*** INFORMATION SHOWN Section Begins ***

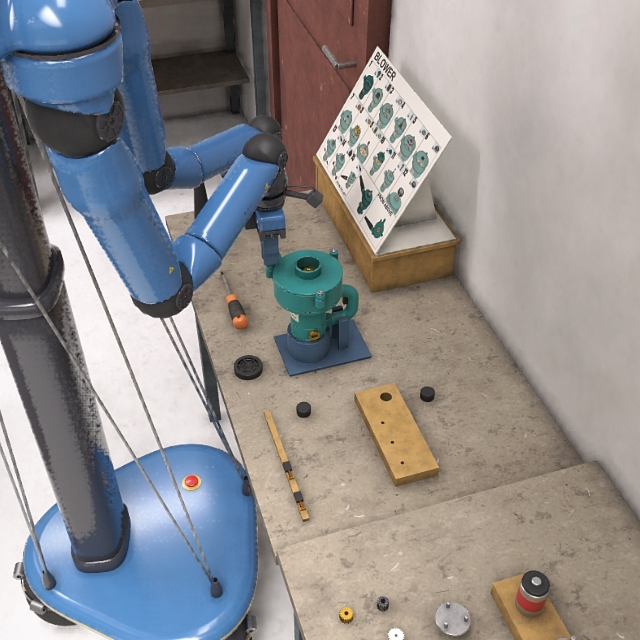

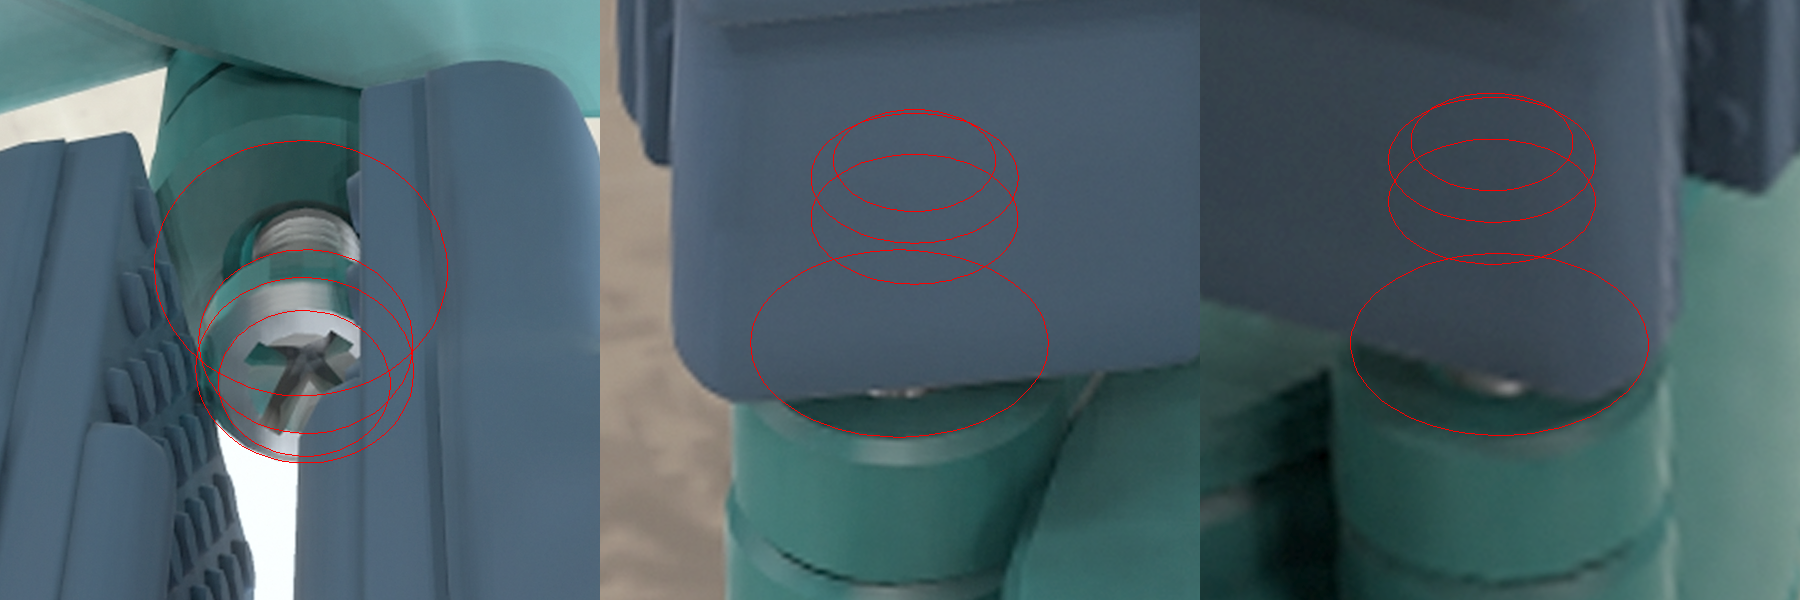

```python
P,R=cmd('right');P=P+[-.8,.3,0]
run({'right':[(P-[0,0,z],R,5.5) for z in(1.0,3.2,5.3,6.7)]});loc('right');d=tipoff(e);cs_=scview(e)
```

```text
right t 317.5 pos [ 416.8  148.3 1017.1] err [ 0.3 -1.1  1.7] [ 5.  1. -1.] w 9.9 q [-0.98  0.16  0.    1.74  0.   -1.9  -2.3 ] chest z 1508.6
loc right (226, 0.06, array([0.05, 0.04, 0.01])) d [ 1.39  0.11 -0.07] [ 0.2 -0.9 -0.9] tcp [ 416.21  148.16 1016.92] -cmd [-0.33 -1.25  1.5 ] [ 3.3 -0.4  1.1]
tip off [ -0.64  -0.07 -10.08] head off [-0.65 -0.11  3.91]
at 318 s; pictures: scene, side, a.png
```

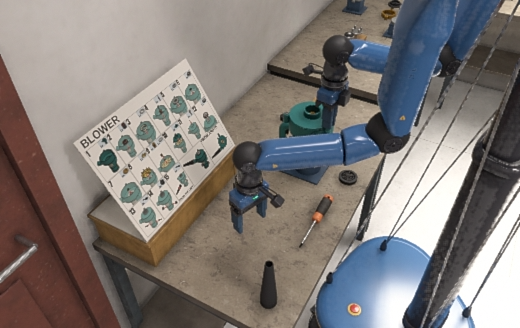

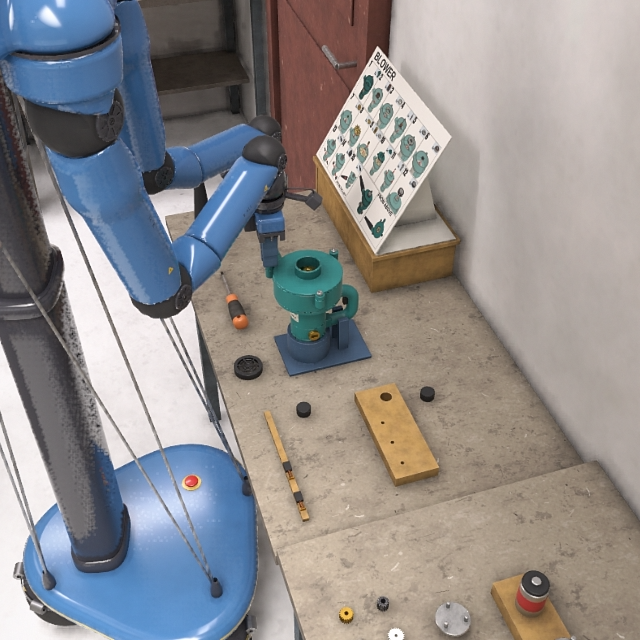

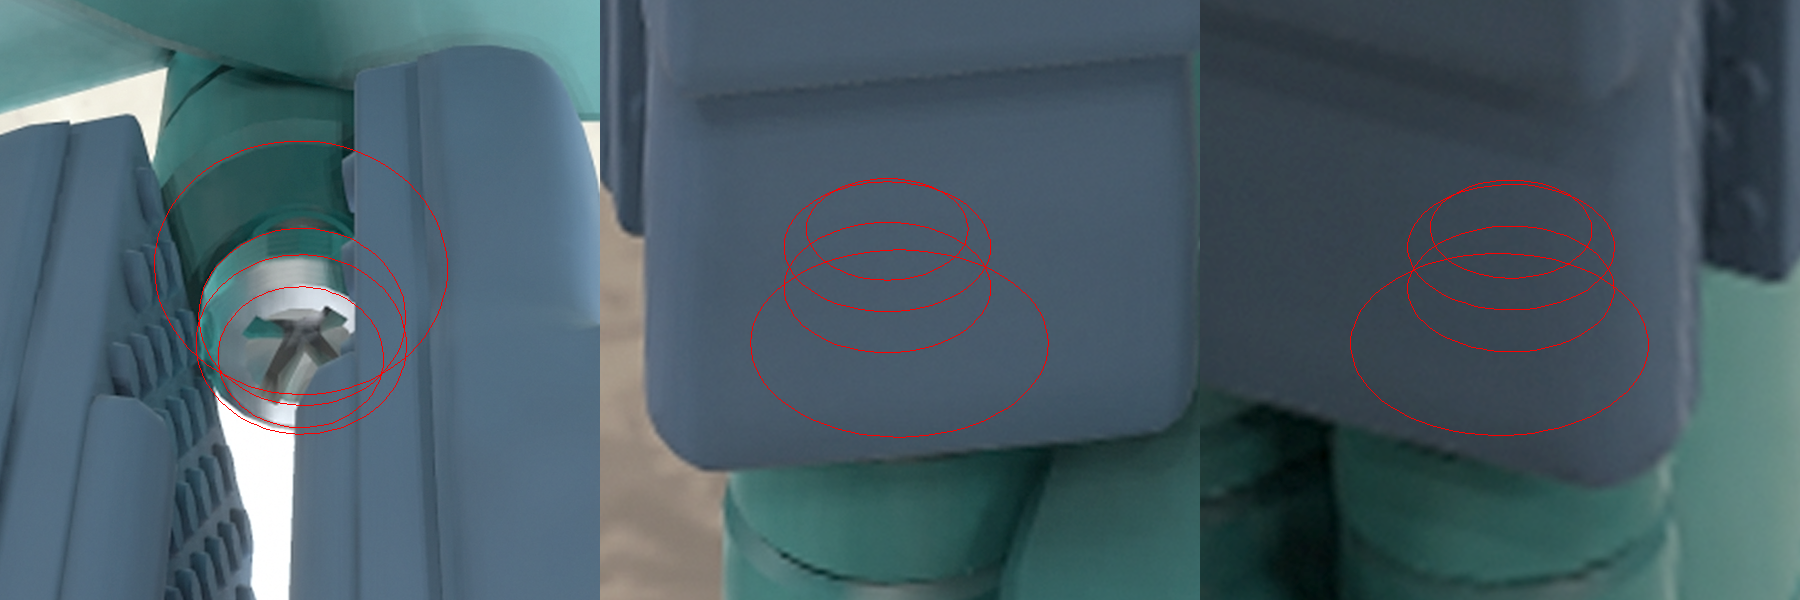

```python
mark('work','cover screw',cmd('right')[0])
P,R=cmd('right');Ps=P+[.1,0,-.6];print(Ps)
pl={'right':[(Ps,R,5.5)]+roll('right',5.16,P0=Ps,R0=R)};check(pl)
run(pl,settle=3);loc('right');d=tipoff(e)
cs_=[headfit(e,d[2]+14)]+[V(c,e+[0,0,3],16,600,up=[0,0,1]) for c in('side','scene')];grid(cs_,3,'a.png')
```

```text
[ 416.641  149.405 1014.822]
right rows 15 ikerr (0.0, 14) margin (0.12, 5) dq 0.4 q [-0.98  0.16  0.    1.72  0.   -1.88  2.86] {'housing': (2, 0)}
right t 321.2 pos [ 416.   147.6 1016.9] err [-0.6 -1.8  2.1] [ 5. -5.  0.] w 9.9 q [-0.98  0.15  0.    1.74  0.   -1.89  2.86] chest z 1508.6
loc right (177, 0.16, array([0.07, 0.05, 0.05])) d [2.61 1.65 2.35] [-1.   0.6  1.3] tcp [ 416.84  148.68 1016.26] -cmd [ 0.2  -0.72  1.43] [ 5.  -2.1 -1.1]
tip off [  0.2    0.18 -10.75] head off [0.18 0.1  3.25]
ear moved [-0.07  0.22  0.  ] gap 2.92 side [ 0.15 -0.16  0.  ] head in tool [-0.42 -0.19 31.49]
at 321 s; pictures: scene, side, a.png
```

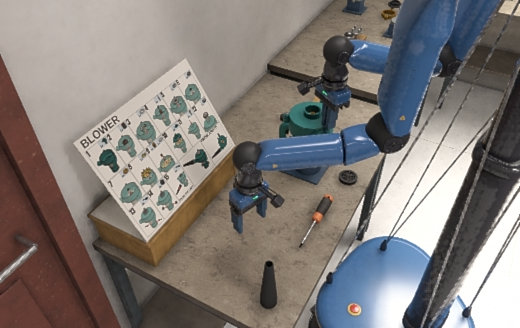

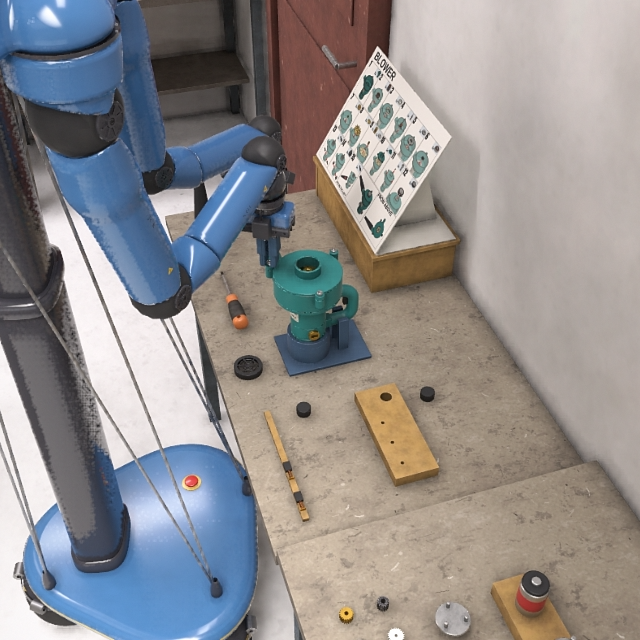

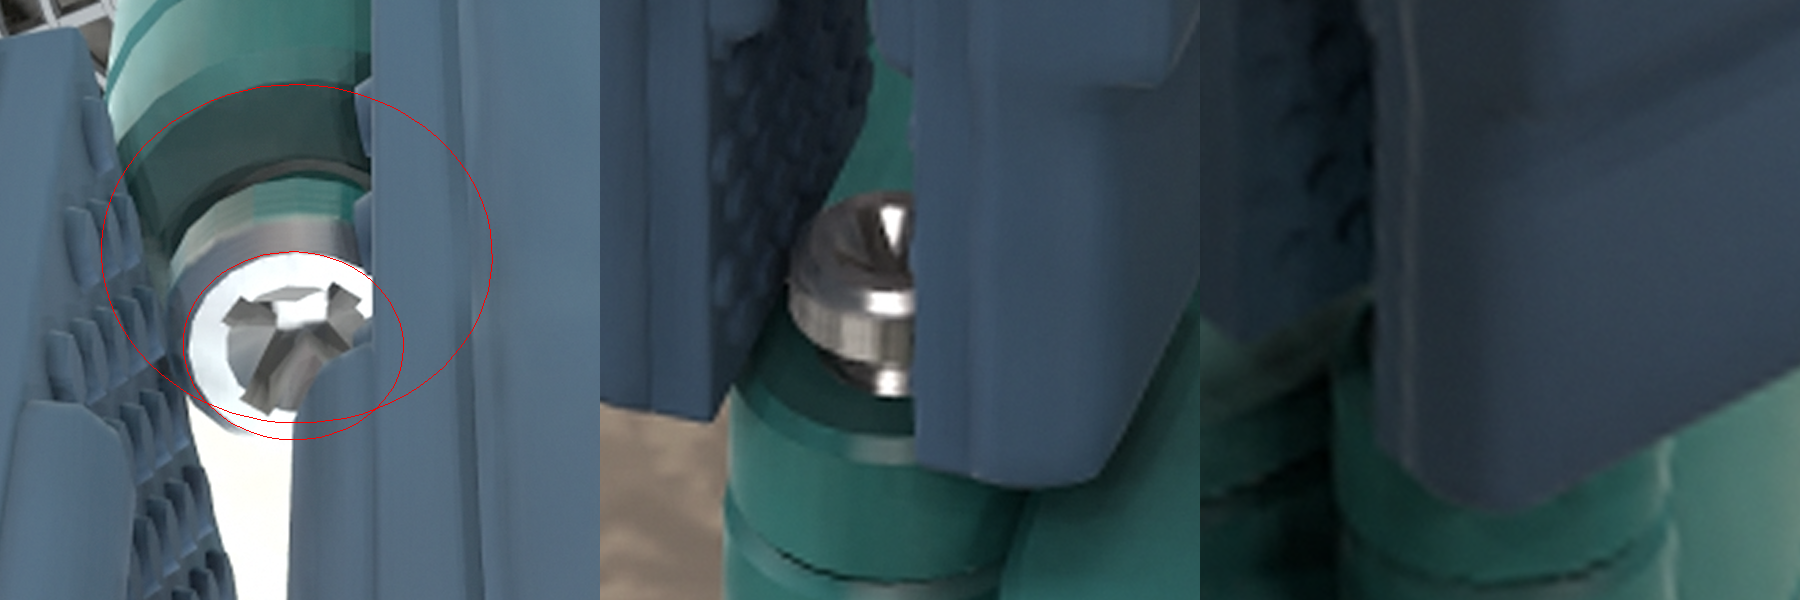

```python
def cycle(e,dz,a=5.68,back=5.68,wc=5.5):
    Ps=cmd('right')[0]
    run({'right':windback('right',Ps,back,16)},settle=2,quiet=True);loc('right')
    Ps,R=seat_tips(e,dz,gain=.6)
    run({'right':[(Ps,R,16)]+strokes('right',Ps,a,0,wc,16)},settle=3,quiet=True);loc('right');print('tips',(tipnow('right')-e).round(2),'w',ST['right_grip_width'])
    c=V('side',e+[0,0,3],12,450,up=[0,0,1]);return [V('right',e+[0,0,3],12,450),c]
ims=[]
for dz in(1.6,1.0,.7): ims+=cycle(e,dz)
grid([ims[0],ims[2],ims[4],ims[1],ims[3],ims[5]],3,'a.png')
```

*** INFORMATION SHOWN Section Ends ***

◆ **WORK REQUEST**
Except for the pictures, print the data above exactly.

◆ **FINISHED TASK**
```python
P,R=cmd('right');P=P+[-.8,.3,0]
run({'right':[(P-[0,0,z],R,5.5) for z in(1.0,3.2,5.3,6.7)]});loc('right');d=tipoff(e);cs_=scview(e)
```

```text
right t 317.5 pos [ 416.8  148.3 1017.1] err [ 0.3 -1.1  1.7] [ 5.  1. -1.] w 9.9 q [-0.98  0.16  0.    1.74  0.   -1.9  -2.3 ] chest z 1508.6
loc right (226, 0.06, array([0.05, 0.04, 0.01])) d [ 1.39  0.11 -0.07] [ 0.2 -0.9 -0.9] tcp [ 416.21  148.16 1016.92] -cmd [-0.33 -1.25  1.5 ] [ 3.3 -0.4  1.1]
tip off [ -0.64  -0.07 -10.08] head off [-0.65 -0.11  3.91]
at 318 s; pictures: scene, side, a.png
```




```python
mark('work','cover screw',cmd('right')[0])
P,R=cmd('right');Ps=P+[.1,0,-.6];print(Ps)
pl={'right':[(Ps,R,5.5)]+roll('right',5.16,P0=Ps,R0=R)};check(pl)
run(pl,settle=3);loc('right');d=tipoff(e)
cs_=[headfit(e,d[2]+14)]+[V(c,e+[0,0,3],16,600,up=[0,0,1]) for c in('side','scene')];grid(cs_,3,'a.png')
```

```text
[ 416.641  149.405 1014.822]
right rows 15 ikerr (0.0, 14) margin (0.12, 5) dq 0.4 q [-0.98  0.16  0.    1.72  0.   -1.88  2.86] {'housing': (2, 0)}
right t 321.2 pos [ 416.   147.6 1016.9] err [-0.6 -1.8  2.1] [ 5. -5.  0.] w 9.9 q [-0.98  0.15  0.    1.74  0.   -1.89  2.86] chest z 1508.6
loc right (177, 0.16, array([0.07, 0.05, 0.05])) d [2.61 1.65 2.35] [-1.   0.6  1.3] tcp [ 416.84  148.68 1016.26] -cmd [ 0.2  -0.72  1.43] [ 5.  -2.1 -1.1]
tip off [  0.2    0.18 -10.75] head off [0.18 0.1  3.25]
ear moved [-0.07  0.22  0.  ] gap 2.92 side [ 0.15 -0.16  0.  ] head in tool [-0.42 -0.19 31.49]
at 321 s; pictures: scene, side, a.png
```




```python
def cycle(e,dz,a=5.68,back=5.68,wc=5.5):
    Ps=cmd('right')[0]
    run({'right':windback('right',Ps,back,16)},settle=2,quiet=True);loc('right')
    Ps,R=seat_tips(e,dz,gain=.6)
    run({'right':[(Ps,R,16)]+strokes('right',Ps,a,0,wc,16)},settle=3,quiet=True);loc('right');print('tips',(tipnow('right')-e).round(2),'w',ST['right_grip_width'])
    c=V('side',e+[0,0,3],12,450,up=[0,0,1]);return [V('right',e+[0,0,3],12,450),c]
ims=[]
for dz in(1.6,1.0,.7): ims+=cycle(e,dz)
grid([ims[0],ims[2],ims[4],ims[1],ims[3],ims[5]],3,'a.png')
```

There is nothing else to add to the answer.